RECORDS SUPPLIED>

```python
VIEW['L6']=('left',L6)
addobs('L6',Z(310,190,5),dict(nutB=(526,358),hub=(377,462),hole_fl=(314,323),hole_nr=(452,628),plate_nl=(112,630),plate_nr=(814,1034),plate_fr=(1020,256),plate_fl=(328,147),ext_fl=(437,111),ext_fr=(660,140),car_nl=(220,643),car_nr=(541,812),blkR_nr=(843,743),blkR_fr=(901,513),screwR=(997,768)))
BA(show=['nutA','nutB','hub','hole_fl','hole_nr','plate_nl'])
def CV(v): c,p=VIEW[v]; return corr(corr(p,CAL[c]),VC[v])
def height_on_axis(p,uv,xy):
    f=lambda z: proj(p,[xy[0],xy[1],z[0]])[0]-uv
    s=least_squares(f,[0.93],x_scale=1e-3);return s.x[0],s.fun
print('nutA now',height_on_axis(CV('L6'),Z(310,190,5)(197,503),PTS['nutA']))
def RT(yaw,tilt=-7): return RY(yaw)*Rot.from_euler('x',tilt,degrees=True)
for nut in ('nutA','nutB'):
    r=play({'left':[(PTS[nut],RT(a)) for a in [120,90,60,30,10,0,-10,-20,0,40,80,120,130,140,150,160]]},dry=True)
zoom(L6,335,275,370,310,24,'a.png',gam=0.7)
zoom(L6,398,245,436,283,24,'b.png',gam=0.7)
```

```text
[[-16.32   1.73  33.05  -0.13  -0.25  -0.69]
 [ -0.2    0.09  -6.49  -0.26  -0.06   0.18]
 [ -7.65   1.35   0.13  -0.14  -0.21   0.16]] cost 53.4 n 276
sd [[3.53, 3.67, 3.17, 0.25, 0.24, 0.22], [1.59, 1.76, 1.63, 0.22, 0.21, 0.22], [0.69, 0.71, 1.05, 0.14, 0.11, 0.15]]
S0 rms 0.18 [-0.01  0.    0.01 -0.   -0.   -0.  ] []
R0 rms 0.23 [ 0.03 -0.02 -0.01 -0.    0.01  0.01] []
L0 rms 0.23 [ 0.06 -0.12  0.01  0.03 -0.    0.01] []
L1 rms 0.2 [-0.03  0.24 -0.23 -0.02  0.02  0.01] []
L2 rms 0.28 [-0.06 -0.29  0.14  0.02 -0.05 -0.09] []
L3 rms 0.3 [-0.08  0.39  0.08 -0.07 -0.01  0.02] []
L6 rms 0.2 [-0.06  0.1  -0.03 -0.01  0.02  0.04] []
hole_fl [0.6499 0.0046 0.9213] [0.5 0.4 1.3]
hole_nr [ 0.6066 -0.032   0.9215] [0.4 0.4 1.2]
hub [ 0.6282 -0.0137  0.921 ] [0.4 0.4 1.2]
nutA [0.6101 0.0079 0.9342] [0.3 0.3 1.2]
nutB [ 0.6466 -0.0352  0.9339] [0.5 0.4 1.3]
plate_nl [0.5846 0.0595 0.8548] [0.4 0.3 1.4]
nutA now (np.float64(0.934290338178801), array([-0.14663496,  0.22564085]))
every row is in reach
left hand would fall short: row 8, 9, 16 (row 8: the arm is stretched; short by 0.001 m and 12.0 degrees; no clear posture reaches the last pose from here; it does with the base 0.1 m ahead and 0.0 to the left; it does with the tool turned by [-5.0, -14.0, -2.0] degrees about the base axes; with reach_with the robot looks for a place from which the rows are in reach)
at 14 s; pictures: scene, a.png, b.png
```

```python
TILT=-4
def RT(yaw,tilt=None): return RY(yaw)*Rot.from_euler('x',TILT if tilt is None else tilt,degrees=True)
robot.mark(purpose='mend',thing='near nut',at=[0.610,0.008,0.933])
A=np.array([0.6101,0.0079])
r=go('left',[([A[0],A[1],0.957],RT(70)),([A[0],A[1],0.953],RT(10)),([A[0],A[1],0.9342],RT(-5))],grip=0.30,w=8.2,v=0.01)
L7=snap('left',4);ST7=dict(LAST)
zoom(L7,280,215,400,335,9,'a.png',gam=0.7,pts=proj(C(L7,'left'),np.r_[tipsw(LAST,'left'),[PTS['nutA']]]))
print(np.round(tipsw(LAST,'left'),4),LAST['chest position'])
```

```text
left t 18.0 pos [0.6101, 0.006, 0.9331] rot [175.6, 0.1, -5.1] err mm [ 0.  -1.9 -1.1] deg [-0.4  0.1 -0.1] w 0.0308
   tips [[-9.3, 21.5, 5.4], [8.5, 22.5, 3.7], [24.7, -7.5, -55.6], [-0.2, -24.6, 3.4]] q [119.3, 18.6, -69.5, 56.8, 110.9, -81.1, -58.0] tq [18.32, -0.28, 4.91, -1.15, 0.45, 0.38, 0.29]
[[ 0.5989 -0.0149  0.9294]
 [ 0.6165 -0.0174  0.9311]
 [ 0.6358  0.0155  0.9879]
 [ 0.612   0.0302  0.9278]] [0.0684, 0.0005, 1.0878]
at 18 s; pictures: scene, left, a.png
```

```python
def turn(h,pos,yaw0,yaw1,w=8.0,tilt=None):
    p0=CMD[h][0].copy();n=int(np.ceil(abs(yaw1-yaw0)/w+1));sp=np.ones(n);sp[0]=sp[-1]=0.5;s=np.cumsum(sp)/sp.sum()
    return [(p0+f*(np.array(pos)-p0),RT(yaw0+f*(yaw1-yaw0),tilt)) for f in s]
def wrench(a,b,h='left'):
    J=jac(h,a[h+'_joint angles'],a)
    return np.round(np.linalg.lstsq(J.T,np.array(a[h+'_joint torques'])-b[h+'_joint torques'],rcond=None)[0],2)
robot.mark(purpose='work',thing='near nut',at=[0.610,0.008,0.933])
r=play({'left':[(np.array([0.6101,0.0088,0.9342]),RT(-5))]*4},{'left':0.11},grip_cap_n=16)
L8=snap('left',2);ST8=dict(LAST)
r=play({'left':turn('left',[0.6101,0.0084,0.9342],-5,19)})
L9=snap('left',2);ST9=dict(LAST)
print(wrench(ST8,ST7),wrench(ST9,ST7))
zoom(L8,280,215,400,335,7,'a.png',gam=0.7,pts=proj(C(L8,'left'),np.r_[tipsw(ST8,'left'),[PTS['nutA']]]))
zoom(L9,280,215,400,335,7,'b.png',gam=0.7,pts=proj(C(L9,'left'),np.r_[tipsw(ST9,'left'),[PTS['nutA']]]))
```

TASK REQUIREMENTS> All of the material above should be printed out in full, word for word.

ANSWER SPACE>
```python
VIEW['L6']=('left',L6)
addobs('L6',Z(310,190,5),dict(nutB=(526,358),hub=(377,462),hole_fl=(314,323),hole_nr=(452,628),plate_nl=(112,630),plate_nr=(814,1034),plate_fr=(1020,256),plate_fl=(328,147),ext_fl=(437,111),ext_fr=(660,140),car_nl=(220,643),car_nr=(541,812),blkR_nr=(843,743),blkR_fr=(901,513),screwR=(997,768)))
BA(show=['nutA','nutB','hub','hole_fl','hole_nr','plate_nl'])
def CV(v): c,p=VIEW[v]; return corr(corr(p,CAL[c]),VC[v])
def height_on_axis(p,uv,xy):
    f=lambda z: proj(p,[xy[0],xy[1],z[0]])[0]-uv
    s=least_squares(f,[0.93],x_scale=1e-3);return s.x[0],s.fun
print('nutA now',height_on_axis(CV('L6'),Z(310,190,5)(197,503),PTS['nutA']))
def RT(yaw,tilt=-7): return RY(yaw)*Rot.from_euler('x',tilt,degrees=True)
for nut in ('nutA','nutB'):
    r=play({'left':[(PTS[nut],RT(a)) for a in [120,90,60,30,10,0,-10,-20,0,40,80,120,130,140,150,160]]},dry=True)
zoom(L6,335,275,370,310,24,'a.png',gam=0.7)
zoom(L6,398,245,436,283,24,'b.png',gam=0.7)
```

```text
[[-16.32   1.73  33.05  -0.13  -0.25  -0.69]
 [ -0.2    0.09  -6.49  -0.26  -0.06   0.18]
 [ -7.65   1.35   0.13  -0.14  -0.21   0.16]] cost 53.4 n 276
sd [[3.53, 3.67, 3.17, 0.25, 0.24, 0.22], [1.59, 1.76, 1.63, 0.22, 0.21, 0.22], [0.69, 0.71, 1.05, 0.14, 0.11, 0.15]]
S0 rms 0.18 [-0.01  0.    0.01 -0.   -0.   -0.  ] []
R0 rms 0.23 [ 0.03 -0.02 -0.01 -0.    0.01  0.01] []
L0 rms 0.23 [ 0.06 -0.12  0.01  0.03 -0.    0.01] []
L1 rms 0.2 [-0.03  0.24 -0.23 -0.02  0.02  0.01] []
L2 rms 0.28 [-0.06 -0.29  0.14  0.02 -0.05 -0.09] []
L3 rms 0.3 [-0.08  0.39  0.08 -0.07 -0.01  0.02] []
L6 rms 0.2 [-0.06  0.1  -0.03 -0.01  0.02  0.04] []
hole_fl [0.6499 0.0046 0.9213] [0.5 0.4 1.3]
hole_nr [ 0.6066 -0.032   0.9215] [0.4 0.4 1.2]
hub [ 0.6282 -0.0137  0.921 ] [0.4 0.4 1.2]
nutA [0.6101 0.0079 0.9342] [0.3 0.3 1.2]
nutB [ 0.6466 -0.0352  0.9339] [0.5 0.4 1.3]
plate_nl [0.5846 0.0595 0.8548] [0.4 0.3 1.4]
nutA now (np.float64(0.934290338178801), array([-0.14663496,  0.22564085]))
every row is in reach
left hand would fall short: row 8, 9, 16 (row 8: the arm is stretched; short by 0.001 m and 12.0 degrees; no clear posture reaches the last pose from here; it does with the base 0.1 m ahead and 0.0 to the left; it does with the tool turned by [-5.0, -14.0, -2.0] degrees about the base axes; with reach_with the robot looks for a place from which the rows are in reach)
at 14 s; pictures: scene, a.png, b.png
```

```python
TILT=-4
def RT(yaw,tilt=None): return RY(yaw)*Rot.from_euler('x',TILT if tilt is None else tilt,degrees=True)
robot.mark(purpose='mend',thing='near nut',at=[0.610,0.008,0.933])
A=np.array([0.6101,0.0079])
r=go('left',[([A[0],A[1],0.957],RT(70)),([A[0],A[1],0.953],RT(10)),([A[0],A[1],0.9342],RT(-5))],grip=0.30,w=8.2,v=0.01)
L7=snap('left',4);ST7=dict(LAST)
zoom(L7,280,215,400,335,9,'a.png',gam=0.7,pts=proj(C(L7,'left'),np.r_[tipsw(LAST,'left'),[PTS['nutA']]]))
print(np.round(tipsw(LAST,'left'),4),LAST['chest position'])
```

```text
left t 18.0 pos [0.6101, 0.006, 0.9331] rot [175.6, 0.1, -5.1] err mm [ 0.  -1.9 -1.1] deg [-0.4  0.1 -0.1] w 0.0308
   tips [[-9.3, 21.5, 5.4], [8.5, 22.5, 3.7], [24.7, -7.5, -55.6], [-0.2, -24.6, 3.4]] q [119.3, 18.6, -69.5, 56.8, 110.9, -81.1, -58.0] tq [18.32, -0.28, 4.91, -1.15, 0.45, 0.38, 0.29]
[[ 0.5989 -0.0149  0.9294]
 [ 0.6165 -0.0174  0.9311]
 [ 0.6358  0.0155  0.9879]
 [ 0.612   0.0302  0.9278]] [0.0684, 0.0005, 1.0878]
at 18 s; pictures: scene, left, a.png
```

```python
def turn(h,pos,yaw0,yaw1,w=8.0,tilt=None):
    p0=CMD[h][0].copy();n=int(np.ceil(abs(yaw1-yaw0)/w+1));sp=np.ones(n);sp[0]=sp[-1]=0.5;s=np.cumsum(sp)/sp.sum()
    return [(p0+f*(np.array(pos)-p0),RT(yaw0+f*(yaw1-yaw0),tilt)) for f in s]
def wrench(a,b,h='left'):
    J=jac(h,a[h+'_joint angles'],a)
    return np.round(np.linalg.lstsq(J.T,np.array(a[h+'_joint torques'])-b[h+'_joint torques'],rcond=None)[0],2)
robot.mark(purpose='work',thing='near nut',at=[0.610,0.008,0.933])
r=play({'left':[(np.array([0.6101,0.0088,0.9342]),RT(-5))]*4},{'left':0.11},grip_cap_n=16)
L8=snap('left',2);ST8=dict(LAST)
r=play({'left':turn('left',[0.6101,0.0084,0.9342],-5,19)})
L9=snap('left',2);ST9=dict(LAST)
print(wrench(ST8,ST7),wrench(ST9,ST7))
zoom(L8,280,215,400,335,7,'a.png',gam=0.7,pts=proj(C(L8,'left'),np.r_[tipsw(ST8,'left'),[PTS['nutA']]]))
zoom(L9,280,215,400,335,7,'b.png',gam=0.7,pts=proj(C(L9,'left'),np.r_[tipsw(ST9,'left'),[PTS['nutA']]]))
```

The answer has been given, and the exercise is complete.